Но однажды я ее все-таки потеряла. И лежит Мадонна посреди Черных гор, попираемая, вероятно, ступнями, разве только ее не нашел кто-нибудь и теряет, теряет, как я.
Главное, чтобы моя просьба исполнилась – и не только у моей сестры, а и у меня, и чтобы и мне еще предстояло двинуться в путь – чтобы просто сказать «спасибо».
Я пока туда так и не поехала. Вместо этого мы отправились в Венецию.
Прежде чем я ее увидела, она представлялась мне именно такой – вне зависимости от времени суток, ночной, закрытой для посторонних. Масочной, театральной, тяжелой, с красками, звуками и фактурой Средневековья. Все здесь всегда темное, древесных, усталых, сумрачных, неизменно прекрасных тонов.
Бредя по городу, бесконечно напираешься на вновь и вновь повторяющиеся улицы, которые и улицами-то не назовешь – так они узки, декоративны, ненастоящи. Словно коридоры искусственных игрушечных домиков из лавки древностей. Здесь становится совсем понятно – как задуман был город быть выстроенным наперекор природе, вопреки, дабы стать потом величайшим экспериментом, так и остался призраком, головоломкой, игрой. Архитектурной тайной, градостроительным гомункулусом.
Главное лицо Венеции – венецианец – кажется холодным в своей высокомерной ожесточенности. Венеции идет этот тип молодежи, холодной, острой на язык, стильной, с невероятными прическами, одеждой, кожей, обувью. Так, среди собачьих пород выделяются доберманы – жестокие, красивые, с одним-единственным аксессуаром, стоимостью и значением перекрывающим весь остальной вид. А этот волнующий тип мужчин со смуглым от яркого солнца и мутной венецианской лагуны загаром? Оливковая кожа и глубокий темно-синий цвет ткани. Боже.

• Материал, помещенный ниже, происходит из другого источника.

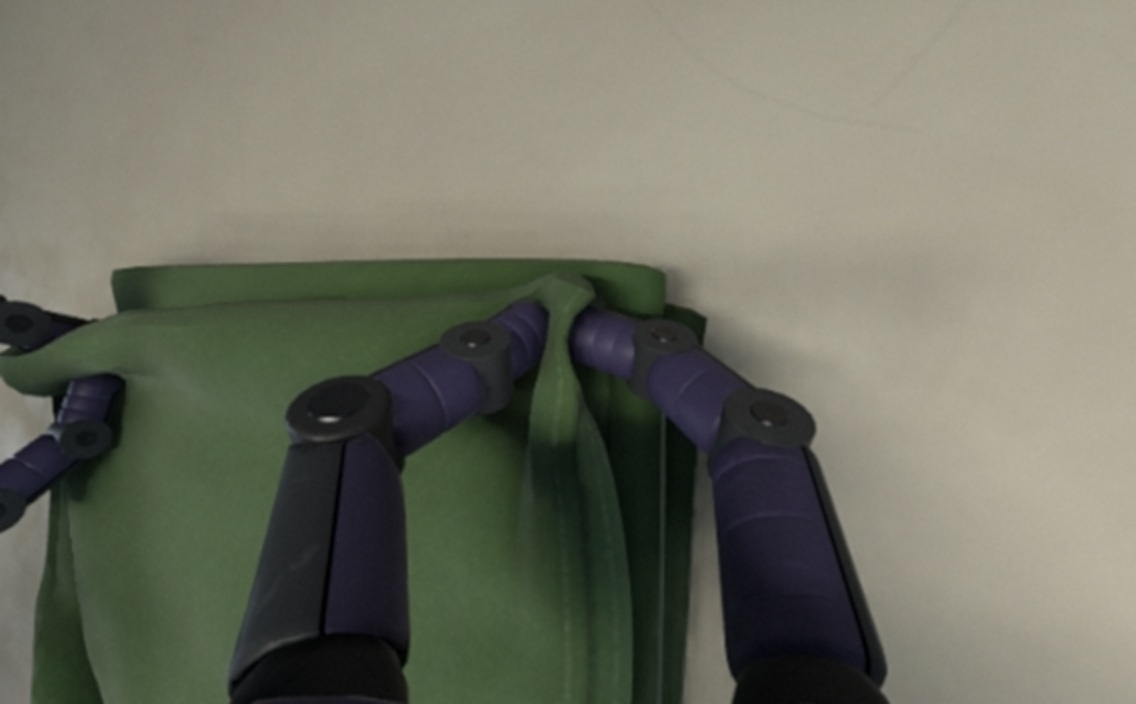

Италия прекрасна, но разнородна. Не только все двадцать ее регионов – как отдельные планеты, живущие по своим законам, но и некоторые крупные древние города, каждый из которых существует в каких-то своих реалиях, зачастую неподвластных привычной логике остальных. Венеция – островное государство в государстве, где изнуренные восторгами путников со всего мира местные жители едва справляются с сакральной красотой того, что для них – повседневность и будни.

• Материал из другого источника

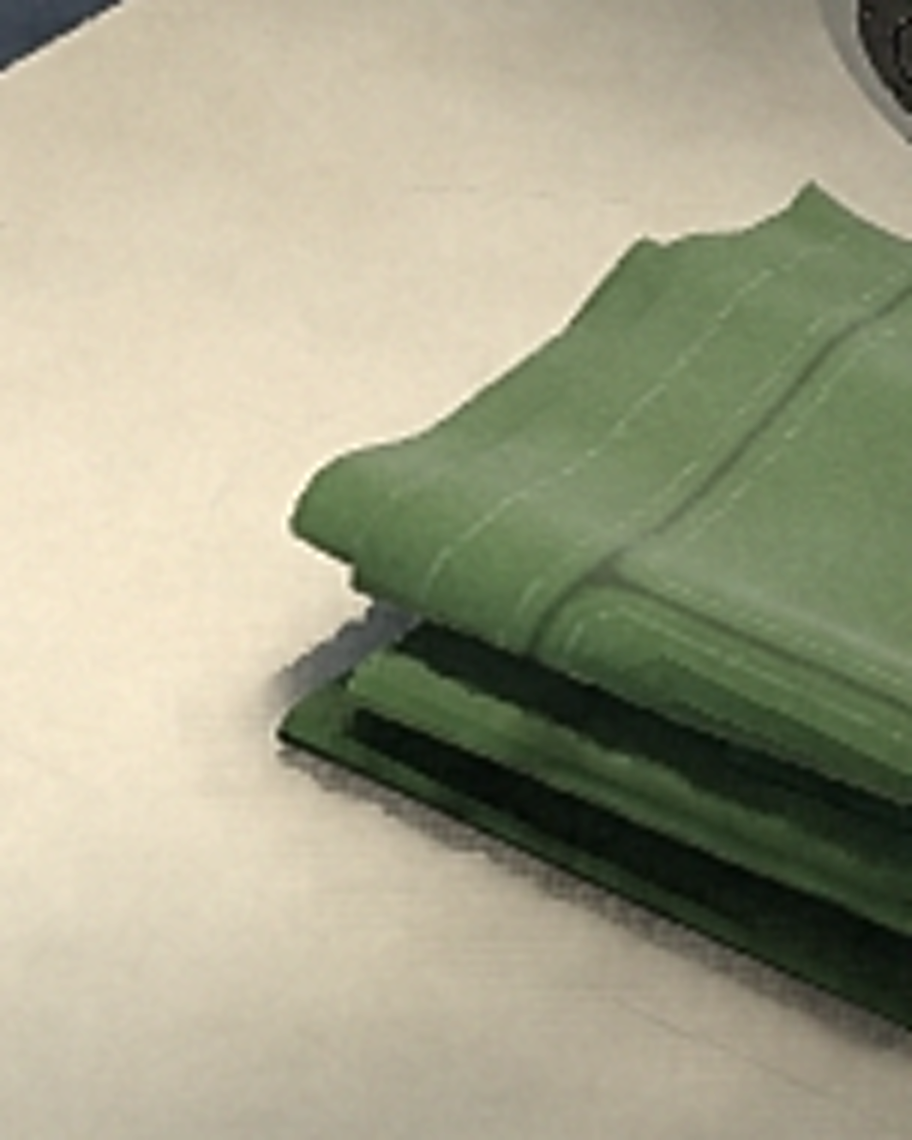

Наибольшие циники – хирурги. Потому что они имеют ежедневный доступ к сакральному. Более того, они способны влиять на его судьбу. При этом, в отличие, например, от пожарных, они напрямую не рискуют своей жизнью. Что это значит? Когда это столкновение с сакральным происходит впервые, любой человек оказывается потрясен. И за счет этого потрясения он гармонизирует ужас от соприкосновения со смертью или с чем-то вечным, неподвластным человеческому влиянию. Когда же это происходит ежедневно, то для того, чтобы самому столкнувшему оставаться в добром здравии и ясном уме, необходимо от этого столкновения с великим незримым отстраниться. В этом – его спасение. Лучший способ отстраниться и спастись – цинизм или безразличие. Хладнокровие и снобизм. Вот и венецианцы, сталкиваясь ежедневно со смертельным совершенством своего города, утомленные регулярными туристическими междометиями, остаются холодными с окружающим миром, как вода в их лагуне.
Мусор в пакетах свисает вдоль домов, наверху на веревках, перетянутых из окна в окно, сушатся вещи; острые пики под каждым окном – чтобы голуби не садились и не пачкали подоконники. Жестоко. По-венециански. Все ради красоты. Эстетика – всего превыше. Совершенство – смерть, именно поэтому смерть и Венеция так ужасающе прекрасны и веками идут вровень. Сальве, Тадзио!
Дома, выкрашенные в мрачные цвета, не всегда были такими. Лагуна подарила им печать печали по прошлому. Оттенка скорби по порокам, цвета плача, темной, Бог весть что скрывающей воды, людских стонов, казней, судеб, страхов и страстей. В Венецию пускают, будто в музей на ночь раз в год, – этих дурацких, глупых посетителей – хорошо, мы приберем немного декорации, накинем муслина здесь, бархата там. Вот-вот из-за угла мелькнут фигуры из папье-маше, а может, восковые куклы, аппараты из Гофмановских сказок, големы Майринка, старухи Гауфа.